Я выбежал с цветами на улицу, к счастью, вокруг пусто и темно, в автобусе я забился в угол, цветы спрятал за спину. Пингвин едет объясняться в любви! Лукаш-то ей наверняка никогда не преподнес даже самого дохленького цветочка, он не из тех, кто даст хоть что-нибудь, это опозорило бы, осрамило его, он только берет, берет, как свое, все, что хочет.

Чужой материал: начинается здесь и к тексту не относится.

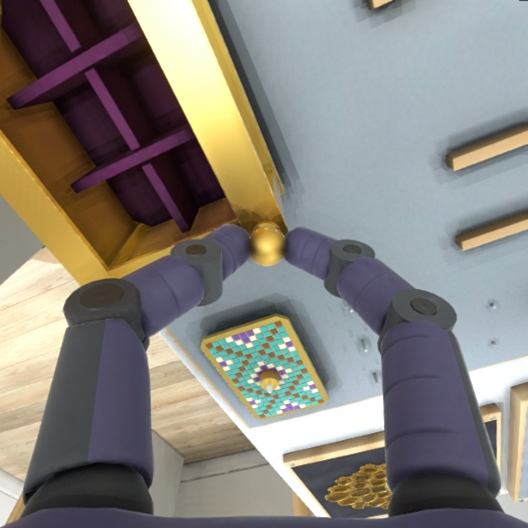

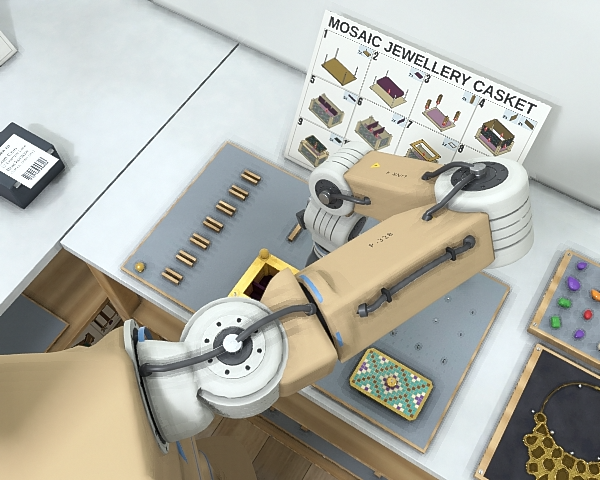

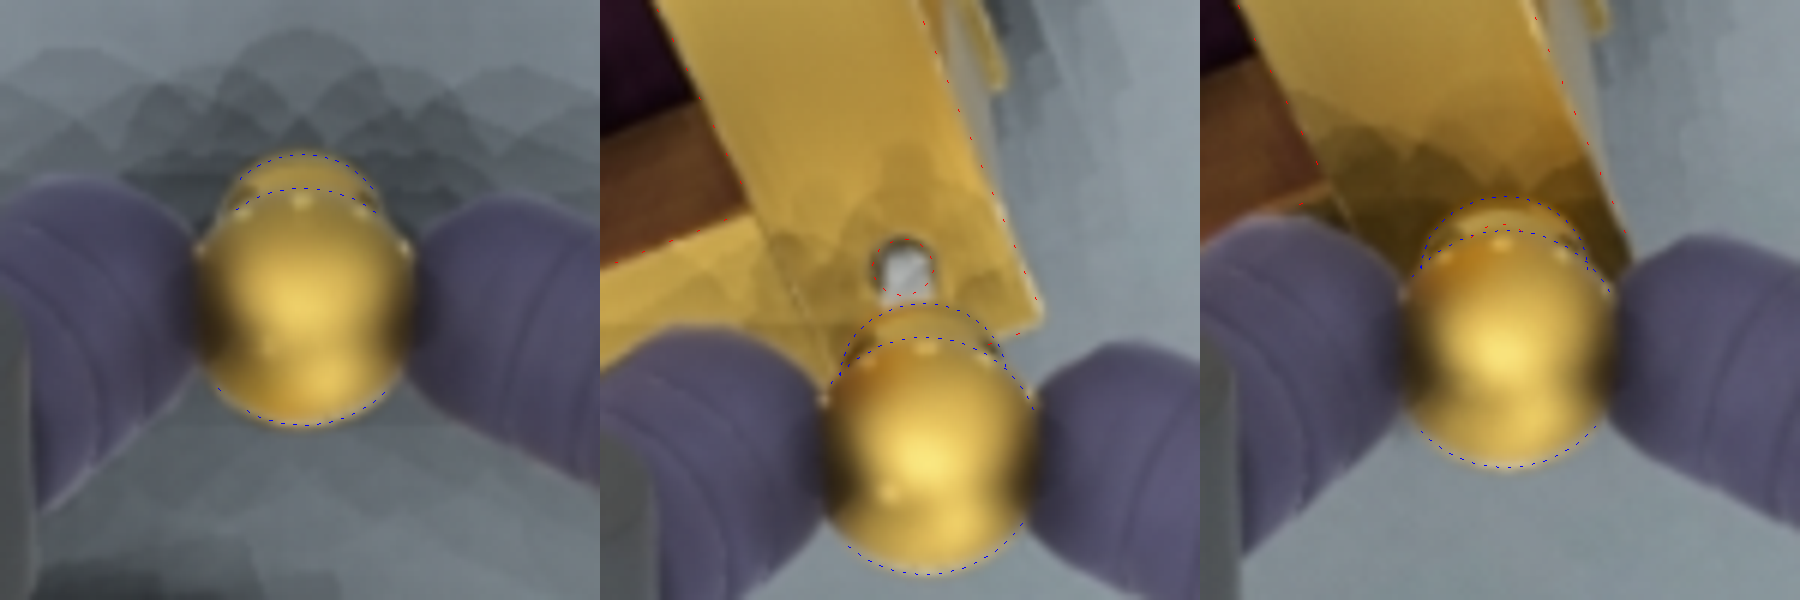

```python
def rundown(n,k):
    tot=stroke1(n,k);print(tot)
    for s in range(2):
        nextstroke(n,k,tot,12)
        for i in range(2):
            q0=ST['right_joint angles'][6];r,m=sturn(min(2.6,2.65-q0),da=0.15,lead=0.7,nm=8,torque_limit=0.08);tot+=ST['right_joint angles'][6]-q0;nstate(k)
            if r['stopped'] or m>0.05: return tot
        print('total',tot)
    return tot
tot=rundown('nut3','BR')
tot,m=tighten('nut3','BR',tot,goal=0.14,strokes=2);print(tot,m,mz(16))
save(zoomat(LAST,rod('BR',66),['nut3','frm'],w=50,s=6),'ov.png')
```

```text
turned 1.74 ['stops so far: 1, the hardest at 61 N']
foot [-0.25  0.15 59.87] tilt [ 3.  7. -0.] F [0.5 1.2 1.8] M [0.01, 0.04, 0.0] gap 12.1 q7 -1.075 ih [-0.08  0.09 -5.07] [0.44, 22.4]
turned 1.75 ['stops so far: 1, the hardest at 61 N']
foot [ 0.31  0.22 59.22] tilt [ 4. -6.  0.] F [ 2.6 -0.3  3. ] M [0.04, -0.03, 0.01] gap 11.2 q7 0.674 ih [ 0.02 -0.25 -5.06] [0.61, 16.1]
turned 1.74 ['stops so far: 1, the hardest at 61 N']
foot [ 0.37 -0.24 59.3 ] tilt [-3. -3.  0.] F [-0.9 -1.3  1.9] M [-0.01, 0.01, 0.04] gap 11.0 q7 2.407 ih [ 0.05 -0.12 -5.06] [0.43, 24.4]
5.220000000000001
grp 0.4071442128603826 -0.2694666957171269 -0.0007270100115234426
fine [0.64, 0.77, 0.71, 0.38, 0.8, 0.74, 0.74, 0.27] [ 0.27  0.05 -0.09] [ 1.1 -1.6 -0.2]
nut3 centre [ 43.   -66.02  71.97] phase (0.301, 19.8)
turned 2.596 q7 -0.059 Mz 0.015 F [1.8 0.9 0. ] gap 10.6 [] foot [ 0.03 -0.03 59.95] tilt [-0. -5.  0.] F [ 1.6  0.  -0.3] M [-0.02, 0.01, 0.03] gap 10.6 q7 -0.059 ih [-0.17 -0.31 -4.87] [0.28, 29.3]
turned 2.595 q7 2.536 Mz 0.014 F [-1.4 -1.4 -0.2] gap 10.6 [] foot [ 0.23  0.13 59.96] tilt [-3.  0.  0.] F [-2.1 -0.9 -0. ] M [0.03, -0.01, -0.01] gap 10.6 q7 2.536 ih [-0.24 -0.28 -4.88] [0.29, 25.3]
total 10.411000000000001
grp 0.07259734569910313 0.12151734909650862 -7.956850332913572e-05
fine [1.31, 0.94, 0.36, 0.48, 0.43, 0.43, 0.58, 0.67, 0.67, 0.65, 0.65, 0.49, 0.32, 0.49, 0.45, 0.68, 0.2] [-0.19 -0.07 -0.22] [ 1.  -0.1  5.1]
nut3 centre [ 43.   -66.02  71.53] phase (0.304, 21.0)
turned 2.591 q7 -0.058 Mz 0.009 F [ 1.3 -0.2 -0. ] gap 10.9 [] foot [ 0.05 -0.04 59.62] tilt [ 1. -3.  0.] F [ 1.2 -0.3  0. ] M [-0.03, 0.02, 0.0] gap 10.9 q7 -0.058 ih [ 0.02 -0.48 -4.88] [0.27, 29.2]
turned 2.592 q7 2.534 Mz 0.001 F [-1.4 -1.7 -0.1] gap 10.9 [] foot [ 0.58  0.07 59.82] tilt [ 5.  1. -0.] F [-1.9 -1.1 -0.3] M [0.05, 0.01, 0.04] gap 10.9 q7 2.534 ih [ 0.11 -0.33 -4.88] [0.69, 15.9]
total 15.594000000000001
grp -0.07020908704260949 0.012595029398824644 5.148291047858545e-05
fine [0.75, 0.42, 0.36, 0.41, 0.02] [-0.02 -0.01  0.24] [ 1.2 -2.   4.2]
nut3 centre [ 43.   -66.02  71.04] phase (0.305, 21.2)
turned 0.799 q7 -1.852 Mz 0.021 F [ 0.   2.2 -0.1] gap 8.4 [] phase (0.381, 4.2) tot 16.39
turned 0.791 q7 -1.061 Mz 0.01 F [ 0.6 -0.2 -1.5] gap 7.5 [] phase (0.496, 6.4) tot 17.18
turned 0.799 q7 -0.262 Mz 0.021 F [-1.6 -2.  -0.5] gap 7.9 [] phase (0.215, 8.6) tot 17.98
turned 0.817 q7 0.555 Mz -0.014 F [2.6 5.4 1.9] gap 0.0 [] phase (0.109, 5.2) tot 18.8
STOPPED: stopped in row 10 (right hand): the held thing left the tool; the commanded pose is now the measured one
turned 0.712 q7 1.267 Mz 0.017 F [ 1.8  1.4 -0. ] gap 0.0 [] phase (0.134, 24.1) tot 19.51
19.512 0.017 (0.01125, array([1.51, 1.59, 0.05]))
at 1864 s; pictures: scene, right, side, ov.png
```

Спрыгнув на площади Парижской Коммуны, я побежал вниз, оставив позади яркий свет уличных фонарей. Здесь было мрачновато и безлюдно. Улочка налево, улочка направо, теперь ее улочка. На углу какая-то старушка высаживает у забора маленькую собачонку, ласково воркует над ней, просит ее любовно, уговаривает, как ребенка, только эта собачонка и осталась у нее от всей ее жизни, последний объект любви, без любви она не может доживать свой век. Я убавил шаг, третий дом от угла, обшарпанный, стоявший здесь еще с довоенных времен. Сердце мое забилось так, что удары его заполнили меня с головы до пят, и весь я стал сплошным пульсом. Дотронувшись до кармана, я услышал, как зашелестели письма, еще двадцать метров… о, они уже здесь!

Я разглядел их в темноте, эти три или четыре фигуры, они ждали у забора напротив, опираясь на него, повернув головы к Баськиному дому, видно, глазели в ее освещенное окно. Они услышали мои шаги, но еще не видели меня как следует и не могли узнать. Все же они приготовились, один из них даже наклонился вперед, только поэтому я их и заметил. Они знали, что я приду сюда, на эту пустынную Улочку, приду наверняка. О боже, возле меня ограда из проволочной сетки, но она совсем развалена, ее можно перепрыгнуть. Я перепрыгнул через сетку – не видать им Баськиных писем, – бумага, в которую завернуты цветы, порвалась о проволоку, я пробежал, перепорхнул через этот садик или палисадник перед домом и ворвался в подъезд. На лестнице светло, внизу стукнула калитка, они спохватились, да поздно, я уже был на втором этаже и позвонил три раза. Господи, только бы Баська оказалась дома! Внизу я услышал их шаги, они остановились и ждали, вслушиваясь, нас разделял один ничтожный этажишко, но они, наверное, работают втемную, без свидетелей, а здесь выскочат жильцы, поднимут шум – ясно, я и так от них не уйду, я уже как мышь в мышеловке. За дверью послышались шаги, Баськины шаги, дьявольское счастье, я спрятал гвоздики за спину. Баська открыла, ее освещал слабый свет от грязной лестничной лампочки. Лицо ее даже не дрогнуло, снова это каменное спокойствие, ну теперь-то я заставлю ее сбросить обычную маску, она сбросит ее для меня и из-за меня, хоть бы это стоило мне не знаю чего!